The church in its various arms has paid billions in settlements to victims. It looks like they get it that this has been a serious problem. But that seems to be as far as it goes. They do not appear to perceive that a whole culture of secrecy and complacency needs to be ended root and branch. An apology is not enough; there needs to see a major housecleaning. And it needs to come directly from the man at the top, Pope Benedict XVI himself.

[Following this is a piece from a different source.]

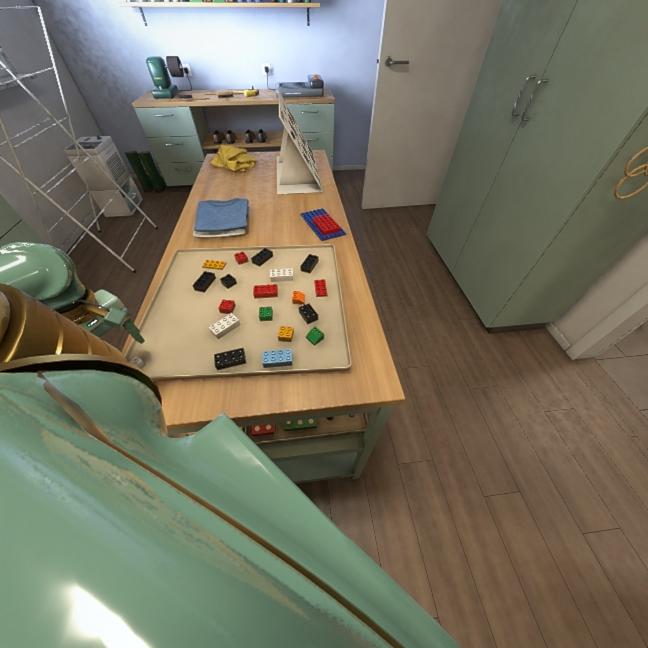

Here is what he needs to do:

1. Come clean on his own record. If he made mistakes in judgment or was operating under an outmoded code that valued institutional whitewashing over unpleasant truths truth then that must be admitted.
2. Promulgate a new policy for the church, announce it publicly and publicize it to the skies. The policy must unequivocally state that protection of the people in the church's trust is a mandatory and sacred duty, and that violations of that trust will not be tolerated. Investigations of those charged with criminal abuses of power, particularly against children, will be turned over to the civil authorities. Due process will be followed; the way teachers and police officers' cases are now handled could be good models. But if crimes have been committed it should be the church's position to support the civil authorities in punishing such criminal predators to the full extent of the law. That would not have to include capital punishment, which the church opposes, but long incarcerations at least. The counseling services of the church will still be made available to the offenders. Only it should be in prison, if they want it, not as a means to avoid the penalty for their crimes.
3. Immediately order an investigation to see what other undiscovered skeletons remain hidden. Assign massive personnel and legal resources to it. Set them loose with a free hand to pursue any and all leads.

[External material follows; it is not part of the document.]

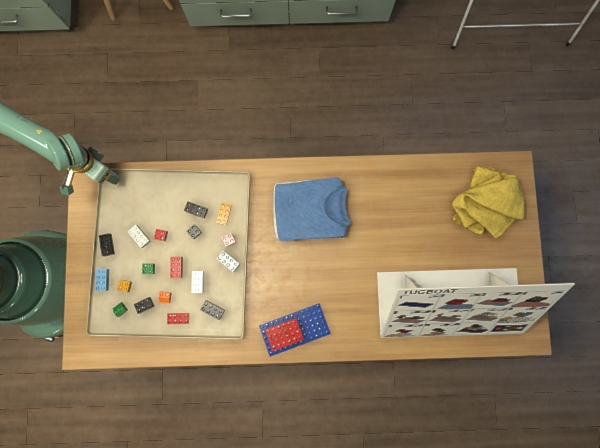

A pope who was more concerned about proclaiming Christ and following his teachings than defending the institutional church would do these things. The overwhelming majority of clergy, who selflessly serve God and their parishioners, would fully support these steps. The laity are already wondering why they are not being taken.

It is troublingly puzzling that the pope and the top hierarchy do not see that such an approach would save the reputation of the church rather than harming it. Instead we see statements that the press is attacking the church. We see legal opinions that the pope is immune from subpoenas and prosecution. This sort of wagon circling bodes most ill. Rather than clearing the air, it only heightens suspicion.

The church teaches its followers that they are not perfect and that they will stumble. Yet through sincere confession, penance and faith in divine guidance they can be redeemed. It is high time the church followed the advice it gives the faithful. It is time to do the right thing.